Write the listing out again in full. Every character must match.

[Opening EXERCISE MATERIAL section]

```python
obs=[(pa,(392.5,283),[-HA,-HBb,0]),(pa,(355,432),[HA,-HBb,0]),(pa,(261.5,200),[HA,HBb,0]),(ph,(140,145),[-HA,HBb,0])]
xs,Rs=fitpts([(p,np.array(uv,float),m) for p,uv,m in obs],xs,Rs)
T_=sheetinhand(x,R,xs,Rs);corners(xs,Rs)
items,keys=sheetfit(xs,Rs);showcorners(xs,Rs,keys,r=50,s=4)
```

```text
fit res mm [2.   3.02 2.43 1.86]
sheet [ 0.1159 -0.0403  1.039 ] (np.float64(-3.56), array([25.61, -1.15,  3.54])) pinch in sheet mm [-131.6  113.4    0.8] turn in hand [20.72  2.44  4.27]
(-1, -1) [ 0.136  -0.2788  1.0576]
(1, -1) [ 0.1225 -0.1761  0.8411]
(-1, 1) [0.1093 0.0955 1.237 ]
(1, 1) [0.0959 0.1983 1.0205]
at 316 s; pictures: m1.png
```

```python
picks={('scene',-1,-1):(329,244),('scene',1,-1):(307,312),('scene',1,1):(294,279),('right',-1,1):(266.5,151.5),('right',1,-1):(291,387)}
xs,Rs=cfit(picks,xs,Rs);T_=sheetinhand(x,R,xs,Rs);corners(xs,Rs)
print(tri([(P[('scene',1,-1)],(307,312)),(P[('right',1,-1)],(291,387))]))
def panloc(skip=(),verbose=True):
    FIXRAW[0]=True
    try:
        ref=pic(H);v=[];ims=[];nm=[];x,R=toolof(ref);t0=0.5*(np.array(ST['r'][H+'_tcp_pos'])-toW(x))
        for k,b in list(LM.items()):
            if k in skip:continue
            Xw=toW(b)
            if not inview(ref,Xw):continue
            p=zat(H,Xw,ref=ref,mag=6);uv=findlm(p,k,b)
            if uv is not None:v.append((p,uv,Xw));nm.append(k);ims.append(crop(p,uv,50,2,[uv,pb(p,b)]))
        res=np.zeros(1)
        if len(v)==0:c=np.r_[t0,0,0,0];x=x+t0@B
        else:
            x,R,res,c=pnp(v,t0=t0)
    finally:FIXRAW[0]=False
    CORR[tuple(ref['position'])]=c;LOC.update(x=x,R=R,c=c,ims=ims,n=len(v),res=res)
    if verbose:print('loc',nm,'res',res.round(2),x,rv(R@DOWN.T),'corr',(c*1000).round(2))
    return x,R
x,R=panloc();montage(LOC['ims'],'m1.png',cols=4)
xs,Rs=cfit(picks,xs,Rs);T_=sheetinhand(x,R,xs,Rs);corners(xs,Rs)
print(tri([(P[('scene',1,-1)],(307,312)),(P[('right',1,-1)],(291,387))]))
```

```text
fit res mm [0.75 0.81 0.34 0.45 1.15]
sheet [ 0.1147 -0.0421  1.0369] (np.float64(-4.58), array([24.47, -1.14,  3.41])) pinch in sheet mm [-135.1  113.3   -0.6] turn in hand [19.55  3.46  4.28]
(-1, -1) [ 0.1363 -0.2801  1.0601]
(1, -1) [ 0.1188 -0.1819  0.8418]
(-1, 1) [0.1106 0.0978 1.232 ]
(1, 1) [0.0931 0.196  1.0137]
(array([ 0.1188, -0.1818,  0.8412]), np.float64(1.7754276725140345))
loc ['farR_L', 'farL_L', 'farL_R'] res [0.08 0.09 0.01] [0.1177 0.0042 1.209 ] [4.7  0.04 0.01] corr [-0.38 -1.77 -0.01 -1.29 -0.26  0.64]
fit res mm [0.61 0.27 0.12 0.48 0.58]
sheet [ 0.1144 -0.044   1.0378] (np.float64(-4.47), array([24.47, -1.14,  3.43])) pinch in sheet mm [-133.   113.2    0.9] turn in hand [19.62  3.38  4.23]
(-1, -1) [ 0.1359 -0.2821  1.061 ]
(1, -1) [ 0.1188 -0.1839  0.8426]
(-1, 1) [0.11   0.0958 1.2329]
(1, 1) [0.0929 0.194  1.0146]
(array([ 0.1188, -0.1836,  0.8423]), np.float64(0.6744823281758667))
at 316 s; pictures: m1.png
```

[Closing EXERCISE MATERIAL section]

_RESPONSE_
```python
obs=[(pa,(392.5,283),[-HA,-HBb,0]),(pa,(355,432),[HA,-HBb,0]),(pa,(261.5,200),[HA,HBb,0]),(ph,(140,145),[-HA,HBb,0])]
xs,Rs=fitpts([(p,np.array(uv,float),m) for p,uv,m in obs],xs,Rs)
T_=sheetinhand(x,R,xs,Rs);corners(xs,Rs)
items,keys=sheetfit(xs,Rs);showcorners(xs,Rs,keys,r=50,s=4)
```

```text
fit res mm [2.   3.02 2.43 1.86]
sheet [ 0.1159 -0.0403  1.039 ] (np.float64(-3.56), array([25.61, -1.15,  3.54])) pinch in sheet mm [-131.6  113.4    0.8] turn in hand [20.72  2.44  4.27]
(-1, -1) [ 0.136  -0.2788  1.0576]
(1, -1) [ 0.1225 -0.1761  0.8411]
(-1, 1) [0.1093 0.0955 1.237 ]
(1, 1) [0.0959 0.1983 1.0205]
at 316 s; pictures: m1.png
```

```python
picks={('scene',-1,-1):(329,244),('scene',1,-1):(307,312),('scene',1,1):(294,279),('right',-1,1):(266.5,151.5),('right',1,-1):(291,387)}
xs,Rs=cfit(picks,xs,Rs);T_=sheetinhand(x,R,xs,Rs);corners(xs,Rs)
print(tri([(P[('scene',1,-1)],(307,312)),(P[('right',1,-1)],(291,387))]))
def panloc(skip=(),verbose=True):
    FIXRAW[0]=True
    try:
        ref=pic(H);v=[];ims=[];nm=[];x,R=toolof(ref);t0=0.5*(np.array(ST['r'][H+'_tcp_pos'])-toW(x))
        for k,b in list(LM.items()):
            if k in skip:continue
            Xw=toW(b)
            if not inview(ref,Xw):continue
            p=zat(H,Xw,ref=ref,mag=6);uv=findlm(p,k,b)
            if uv is not None:v.append((p,uv,Xw));nm.append(k);ims.append(crop(p,uv,50,2,[uv,pb(p,b)]))
        res=np.zeros(1)
        if len(v)==0:c=np.r_[t0,0,0,0];x=x+t0@B
        else:
            x,R,res,c=pnp(v,t0=t0)
    finally:FIXRAW[0]=False
    CORR[tuple(ref['position'])]=c;LOC.update(x=x,R=R,c=c,ims=ims,n=len(v),res=res)
    if verbose:print('loc',nm,'res',res.round(2),x,rv(R@DOWN.T),'corr',(c*1000).round(2))
    return x,R
x,R=panloc();montage(LOC['ims'],'m1.png',cols=4)
xs,Rs=cfit(picks,xs,Rs);T_=sheetinhand(x,R,xs,Rs);corners(xs,Rs)
print(tri([(P[('scene',1,-1)],(307,312)),(P[('right',1,-1)],(291,387))]))
```

```text
fit res mm [0.75 0.81 0.34 0.45 1.15]
sheet [ 0.1147 -0.0421  1.0369] (np.float64(-4.58), array([24.47, -1.14,  3.41])) pinch in sheet mm [-135.1  113.3   -0.6] turn in hand [19.55  3.46  4.28]
(-1, -1) [ 0.1363 -0.2801  1.0601]
(1, -1) [ 0.1188 -0.1819  0.8418]
(-1, 1) [0.1106 0.0978 1.232 ]
(1, 1) [0.0931 0.196  1.0137]
(array([ 0.1188, -0.1818,  0.8412]), np.float64(1.7754276725140345))
loc ['farR_L', 'farL_L', 'farL_R'] res [0.08 0.09 0.01] [0.1177 0.0042 1.209 ] [4.7  0.04 0.01] corr [-0.38 -1.77 -0.01 -1.29 -0.26  0.64]
fit res mm [0.61 0.27 0.12 0.48 0.58]
sheet [ 0.1144 -0.044   1.0378] (np.float64(-4.47), array([24.47, -1.14,  3.43])) pinch in sheet mm [-133.   113.2    0.9] turn in hand [19.62  3.38  4.23]
(-1, -1) [ 0.1359 -0.2821  1.061 ]
(1, -1) [ 0.1188 -0.1839  0.8426]
(-1, 1) [0.11   0.0958 1.2329]
(1, 1) [0.0929 0.194  1.0146]
(array([ 0.1188, -0.1836,  0.8423]), np.float64(0.6744823281758667))
at 316 s; pictures: m1.png
```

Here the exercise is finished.